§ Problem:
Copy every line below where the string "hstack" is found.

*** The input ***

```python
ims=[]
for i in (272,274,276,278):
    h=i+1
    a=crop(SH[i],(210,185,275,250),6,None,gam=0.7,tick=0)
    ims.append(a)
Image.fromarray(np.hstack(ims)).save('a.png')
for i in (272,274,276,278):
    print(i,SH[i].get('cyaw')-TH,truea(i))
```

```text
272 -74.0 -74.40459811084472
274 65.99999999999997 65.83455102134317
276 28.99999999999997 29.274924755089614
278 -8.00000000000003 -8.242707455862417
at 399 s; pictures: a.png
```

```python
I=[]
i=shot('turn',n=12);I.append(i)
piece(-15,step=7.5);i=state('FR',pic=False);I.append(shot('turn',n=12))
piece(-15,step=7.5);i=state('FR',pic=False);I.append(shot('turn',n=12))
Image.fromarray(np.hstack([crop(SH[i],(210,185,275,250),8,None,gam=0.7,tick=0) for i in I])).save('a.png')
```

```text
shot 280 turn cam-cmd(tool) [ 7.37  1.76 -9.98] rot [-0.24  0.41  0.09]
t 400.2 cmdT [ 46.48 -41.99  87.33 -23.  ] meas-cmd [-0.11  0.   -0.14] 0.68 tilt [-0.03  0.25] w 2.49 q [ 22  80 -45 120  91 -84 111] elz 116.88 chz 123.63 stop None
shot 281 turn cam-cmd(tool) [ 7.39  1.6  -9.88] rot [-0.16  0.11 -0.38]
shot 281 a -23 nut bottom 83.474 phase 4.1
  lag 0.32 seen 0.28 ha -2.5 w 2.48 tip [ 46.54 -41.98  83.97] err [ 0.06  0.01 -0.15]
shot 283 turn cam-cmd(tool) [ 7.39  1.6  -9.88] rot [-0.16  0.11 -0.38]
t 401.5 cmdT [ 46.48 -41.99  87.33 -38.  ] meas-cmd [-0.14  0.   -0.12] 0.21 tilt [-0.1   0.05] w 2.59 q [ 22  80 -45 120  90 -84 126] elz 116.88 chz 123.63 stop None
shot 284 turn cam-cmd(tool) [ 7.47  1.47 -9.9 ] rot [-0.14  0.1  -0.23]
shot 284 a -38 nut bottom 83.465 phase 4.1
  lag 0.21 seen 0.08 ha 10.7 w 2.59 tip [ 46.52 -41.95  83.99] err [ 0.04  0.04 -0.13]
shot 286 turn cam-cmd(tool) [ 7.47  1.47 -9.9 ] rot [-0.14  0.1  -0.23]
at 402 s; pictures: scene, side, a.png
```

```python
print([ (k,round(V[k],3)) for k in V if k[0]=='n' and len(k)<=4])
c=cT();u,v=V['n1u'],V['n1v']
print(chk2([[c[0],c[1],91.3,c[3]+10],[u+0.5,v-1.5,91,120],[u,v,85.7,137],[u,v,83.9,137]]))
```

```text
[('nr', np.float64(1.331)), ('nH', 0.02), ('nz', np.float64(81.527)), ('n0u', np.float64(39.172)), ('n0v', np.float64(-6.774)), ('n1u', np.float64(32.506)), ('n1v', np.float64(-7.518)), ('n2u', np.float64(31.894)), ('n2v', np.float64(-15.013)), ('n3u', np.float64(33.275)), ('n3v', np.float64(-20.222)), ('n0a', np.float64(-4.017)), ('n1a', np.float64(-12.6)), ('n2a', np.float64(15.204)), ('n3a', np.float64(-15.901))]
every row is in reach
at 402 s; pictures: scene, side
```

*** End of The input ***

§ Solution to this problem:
Image.fromarray(np.hstack(ims)).save('a.png')
Image.fromarray(np.hstack([crop(SH[i],(210,185,275,250),8,None,gam=0.7,tick=0) for i in I])).save('a.png')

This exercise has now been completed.